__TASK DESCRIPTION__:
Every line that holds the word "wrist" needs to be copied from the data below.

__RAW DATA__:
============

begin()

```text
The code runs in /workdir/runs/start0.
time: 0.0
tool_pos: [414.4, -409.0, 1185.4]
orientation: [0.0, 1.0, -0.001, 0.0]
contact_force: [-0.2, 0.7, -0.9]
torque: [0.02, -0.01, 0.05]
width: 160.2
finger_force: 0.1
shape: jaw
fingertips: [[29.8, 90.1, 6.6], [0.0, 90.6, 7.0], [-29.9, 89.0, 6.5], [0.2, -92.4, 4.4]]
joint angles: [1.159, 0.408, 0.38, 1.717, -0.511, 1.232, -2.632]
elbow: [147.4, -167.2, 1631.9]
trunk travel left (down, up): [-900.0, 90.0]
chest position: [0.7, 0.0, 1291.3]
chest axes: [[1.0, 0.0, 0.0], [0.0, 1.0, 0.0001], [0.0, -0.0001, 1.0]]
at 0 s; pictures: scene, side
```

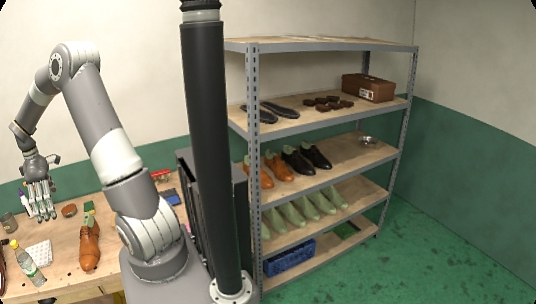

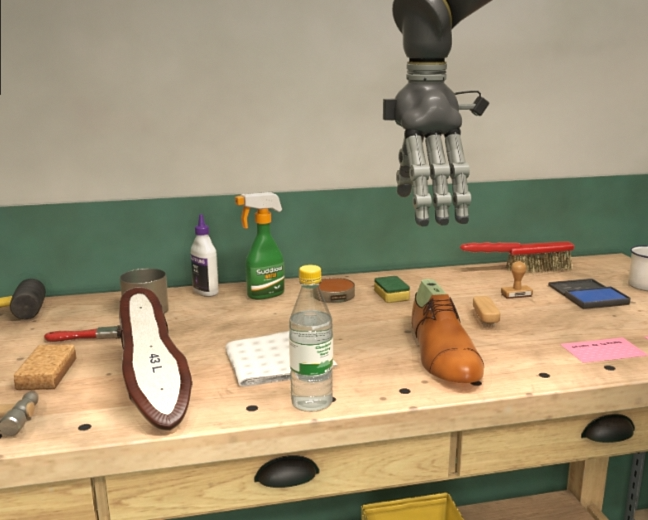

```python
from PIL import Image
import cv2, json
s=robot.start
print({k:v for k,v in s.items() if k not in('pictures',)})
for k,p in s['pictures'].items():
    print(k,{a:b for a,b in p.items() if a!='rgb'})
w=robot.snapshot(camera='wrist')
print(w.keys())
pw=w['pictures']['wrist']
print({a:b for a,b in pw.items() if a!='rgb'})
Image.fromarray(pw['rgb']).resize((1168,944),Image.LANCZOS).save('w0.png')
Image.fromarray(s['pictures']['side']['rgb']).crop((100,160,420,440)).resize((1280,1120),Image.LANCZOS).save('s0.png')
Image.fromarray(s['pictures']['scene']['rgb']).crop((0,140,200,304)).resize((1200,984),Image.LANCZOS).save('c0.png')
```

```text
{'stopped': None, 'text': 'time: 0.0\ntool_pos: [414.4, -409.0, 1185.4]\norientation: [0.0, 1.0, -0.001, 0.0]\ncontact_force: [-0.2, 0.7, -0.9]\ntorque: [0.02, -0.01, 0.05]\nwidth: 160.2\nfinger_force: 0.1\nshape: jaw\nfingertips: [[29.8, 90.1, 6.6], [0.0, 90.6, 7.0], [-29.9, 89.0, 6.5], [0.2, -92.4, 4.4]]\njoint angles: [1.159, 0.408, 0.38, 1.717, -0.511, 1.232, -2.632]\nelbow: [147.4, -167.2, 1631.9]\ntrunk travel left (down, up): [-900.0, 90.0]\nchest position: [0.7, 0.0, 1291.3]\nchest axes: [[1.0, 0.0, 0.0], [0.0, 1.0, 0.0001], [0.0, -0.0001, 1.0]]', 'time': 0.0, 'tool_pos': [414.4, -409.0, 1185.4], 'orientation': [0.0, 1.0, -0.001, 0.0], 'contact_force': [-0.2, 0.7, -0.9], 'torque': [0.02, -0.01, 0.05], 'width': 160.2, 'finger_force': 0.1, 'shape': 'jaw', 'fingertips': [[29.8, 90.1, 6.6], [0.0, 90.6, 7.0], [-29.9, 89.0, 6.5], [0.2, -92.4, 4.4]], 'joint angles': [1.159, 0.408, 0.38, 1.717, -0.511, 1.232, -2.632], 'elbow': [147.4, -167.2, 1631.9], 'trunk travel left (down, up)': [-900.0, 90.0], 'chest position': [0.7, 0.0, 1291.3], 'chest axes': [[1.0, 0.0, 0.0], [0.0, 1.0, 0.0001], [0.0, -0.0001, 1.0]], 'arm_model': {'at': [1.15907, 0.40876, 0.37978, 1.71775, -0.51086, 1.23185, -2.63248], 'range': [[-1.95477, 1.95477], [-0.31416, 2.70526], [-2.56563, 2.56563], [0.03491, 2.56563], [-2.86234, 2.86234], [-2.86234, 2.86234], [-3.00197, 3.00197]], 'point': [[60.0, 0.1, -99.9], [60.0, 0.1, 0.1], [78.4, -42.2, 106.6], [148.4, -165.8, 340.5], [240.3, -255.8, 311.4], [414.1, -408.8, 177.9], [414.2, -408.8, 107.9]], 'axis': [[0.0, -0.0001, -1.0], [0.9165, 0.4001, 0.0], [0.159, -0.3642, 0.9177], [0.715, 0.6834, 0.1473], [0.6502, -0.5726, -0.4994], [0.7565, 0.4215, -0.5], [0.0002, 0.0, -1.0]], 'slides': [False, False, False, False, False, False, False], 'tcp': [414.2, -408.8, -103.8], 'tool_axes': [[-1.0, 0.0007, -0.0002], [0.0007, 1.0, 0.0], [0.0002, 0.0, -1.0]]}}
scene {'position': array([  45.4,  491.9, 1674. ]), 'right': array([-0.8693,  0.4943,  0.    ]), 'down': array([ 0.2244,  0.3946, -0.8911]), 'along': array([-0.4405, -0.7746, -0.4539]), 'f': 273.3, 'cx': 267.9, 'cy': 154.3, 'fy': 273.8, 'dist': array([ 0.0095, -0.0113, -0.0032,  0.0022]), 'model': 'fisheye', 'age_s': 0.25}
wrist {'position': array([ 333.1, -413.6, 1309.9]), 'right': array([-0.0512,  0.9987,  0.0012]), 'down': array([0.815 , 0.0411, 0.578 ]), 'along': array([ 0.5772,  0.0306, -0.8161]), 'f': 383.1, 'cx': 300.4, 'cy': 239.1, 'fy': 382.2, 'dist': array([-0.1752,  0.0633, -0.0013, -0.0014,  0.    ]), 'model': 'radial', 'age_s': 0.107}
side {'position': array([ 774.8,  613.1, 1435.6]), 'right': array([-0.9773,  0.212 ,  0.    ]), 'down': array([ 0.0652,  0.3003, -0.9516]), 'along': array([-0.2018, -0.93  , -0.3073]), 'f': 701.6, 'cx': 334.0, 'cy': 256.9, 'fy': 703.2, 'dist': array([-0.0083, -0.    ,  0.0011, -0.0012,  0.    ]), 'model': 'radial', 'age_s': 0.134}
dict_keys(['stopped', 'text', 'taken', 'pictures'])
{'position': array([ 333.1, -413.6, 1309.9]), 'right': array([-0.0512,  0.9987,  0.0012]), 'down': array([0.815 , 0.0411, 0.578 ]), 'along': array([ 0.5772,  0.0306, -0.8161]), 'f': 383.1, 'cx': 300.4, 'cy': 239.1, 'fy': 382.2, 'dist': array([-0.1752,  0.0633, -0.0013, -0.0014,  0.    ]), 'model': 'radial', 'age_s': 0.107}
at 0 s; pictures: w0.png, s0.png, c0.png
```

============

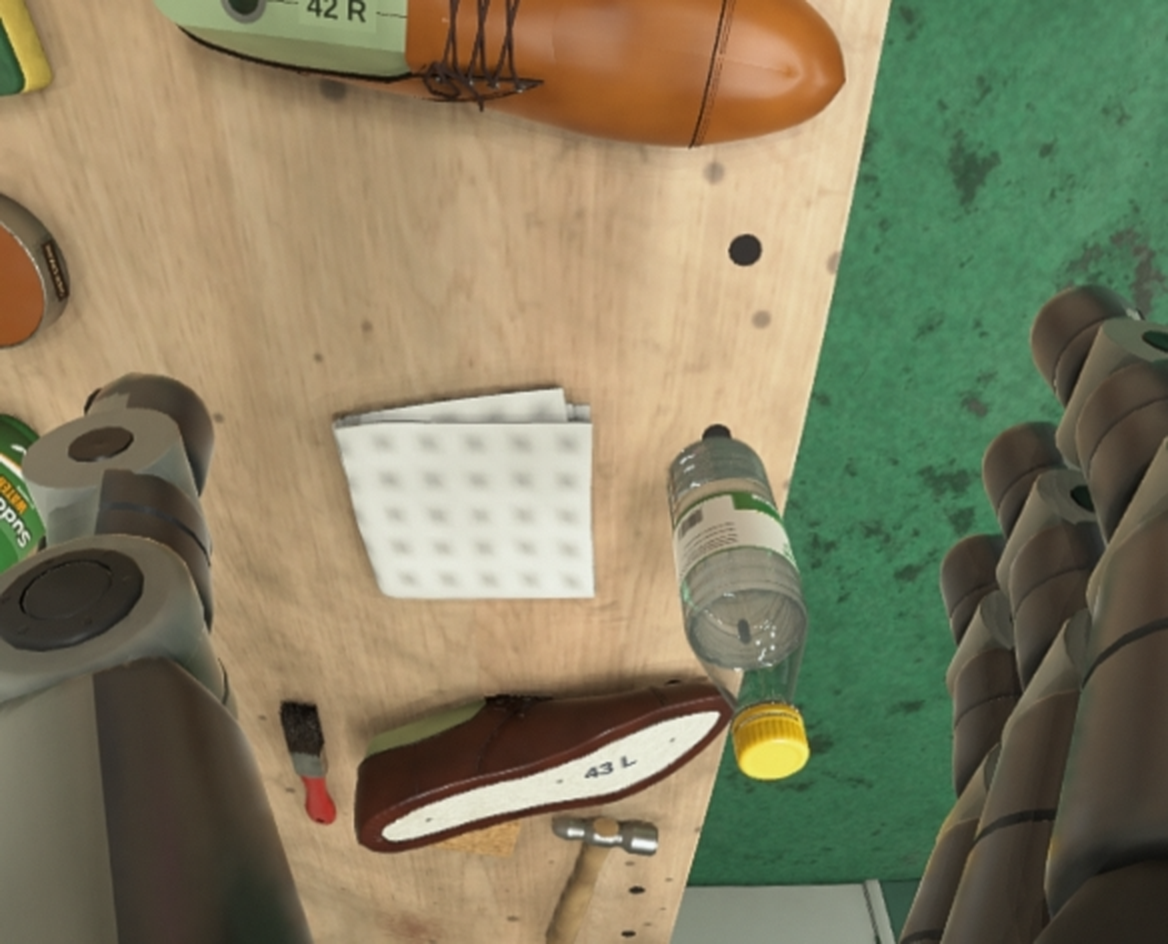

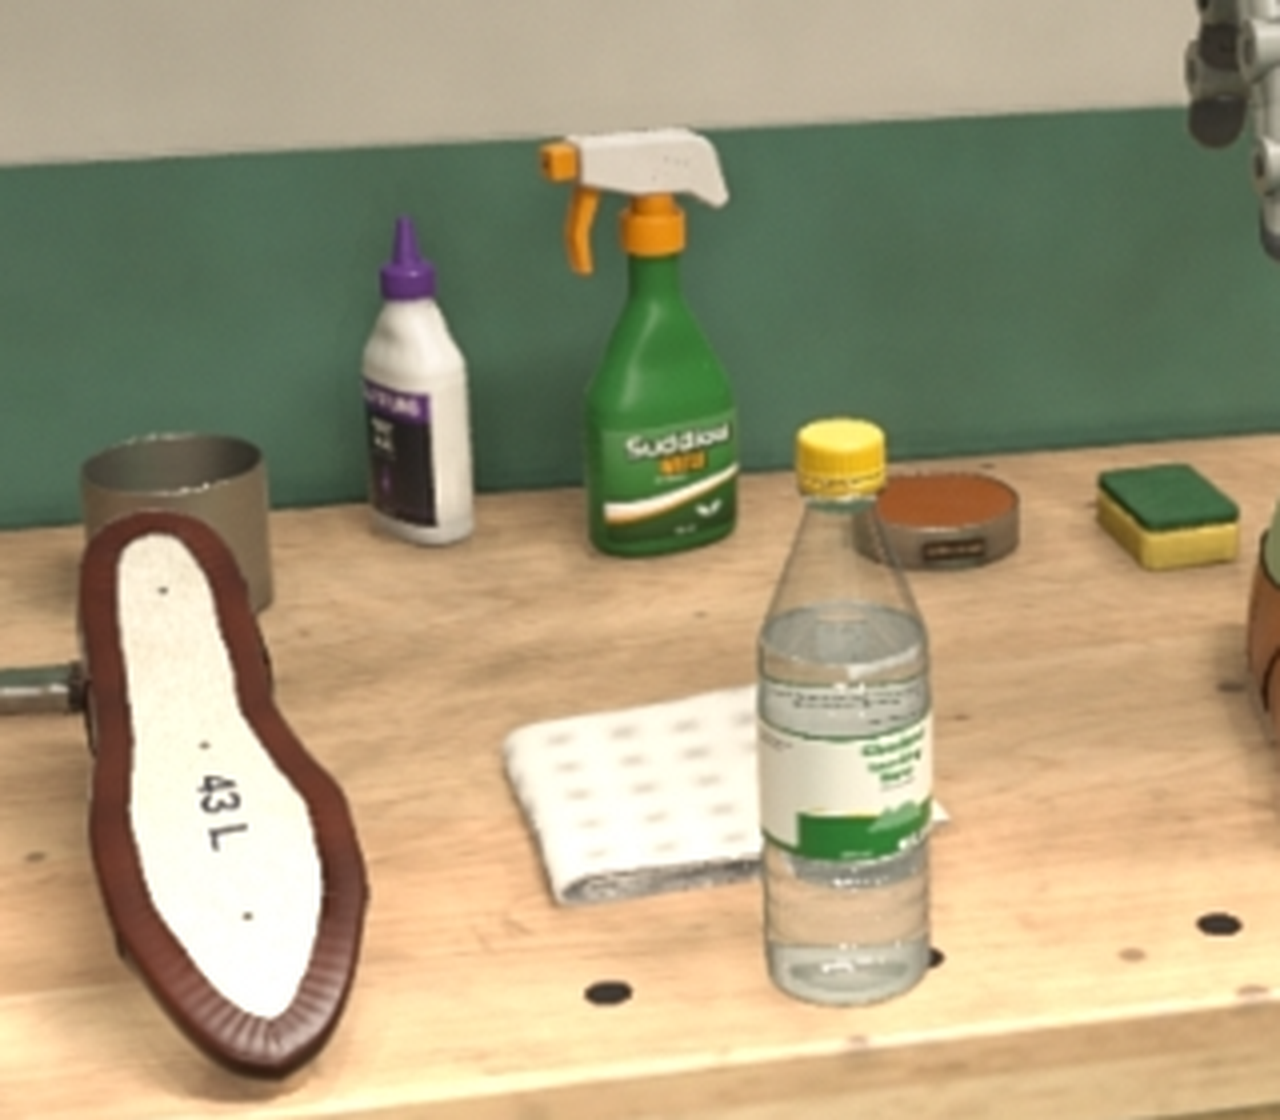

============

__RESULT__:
w=robot.snapshot(camera='wrist')
pw=w['pictures']['wrist']
wrist {'position': array([ 333.1, -413.6, 1309.9]), 'right': array([-0.0512,  0.9987,  0.0012]), 'down': array([0.815 , 0.0411, 0.578 ]), 'along': array([ 0.5772,  0.0306, -0.8161]), 'f': 383.1, 'cx': 300.4, 'cy': 239.1, 'fy': 382.2, 'dist': array([-0.1752,  0.0633, -0.0013, -0.0014,  0.    ]), 'model': 'radial', 'age_s': 0.107}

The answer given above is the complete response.